Head, Research at FSL Securities, Chiazor Victor, said, “The aggressive push for loans in this kind of environment indicates that banks are positioning for long-term growth, despite short-term volatility.  Tier-1 banks have the capacity to absorb shocks and are using targeted lending to boost earnings and deepen their market share.”

A banker at one of the tier-1 banks who preferred to remain unnamed, said, “Retail lending has become increasingly important. Even though interest rates are high, many individuals and SMEs are seeking capital to hedge against inflation or to finance stock ahead of the mid-year period.”

The CBN’s decision to hold interest rates steady reflects a difficult balancing act between controlling inflation and supporting growth. With reforms in fuel subsidy removal, exchange rate unification, and rising utility tariffs squeezing household incomes and increasing business costs, the central bank has faced pressure to either tighten further or stimulate credit flow.

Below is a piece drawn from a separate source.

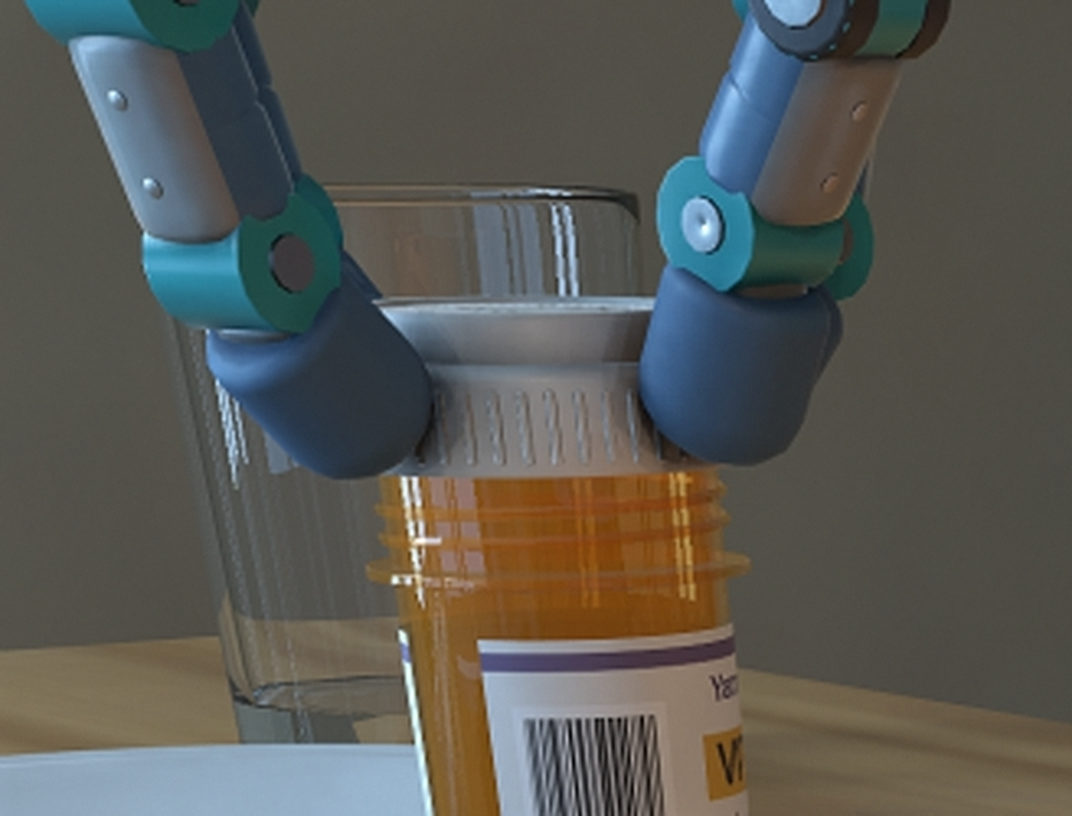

While inflation has remained elevated due to supply-side factors and imported inflation, there is growing concern that tight monetary policy might restrain economic recovery. However, the latest lending figures suggest that top banks are, so far, undeterred.

Despite the resilience shown in Q1, Victor noted that risks remain. “Non-performing loan (NPL) ratios could rise if inflation continues to erode purchasing power or if GDP growth slows in the second quarter. Also, smaller banks without the same capital strength may not be able to sustain similar levels of lending”, he explained.

Still, the Q1 loan surge signals cautious optimism within the banking sector. With the federal government projecting modest growth in 2025 and promising further support for SMEs and export-led industries, banks are likely to remain active players in the credit market provided macroeconomic stability can be sustained.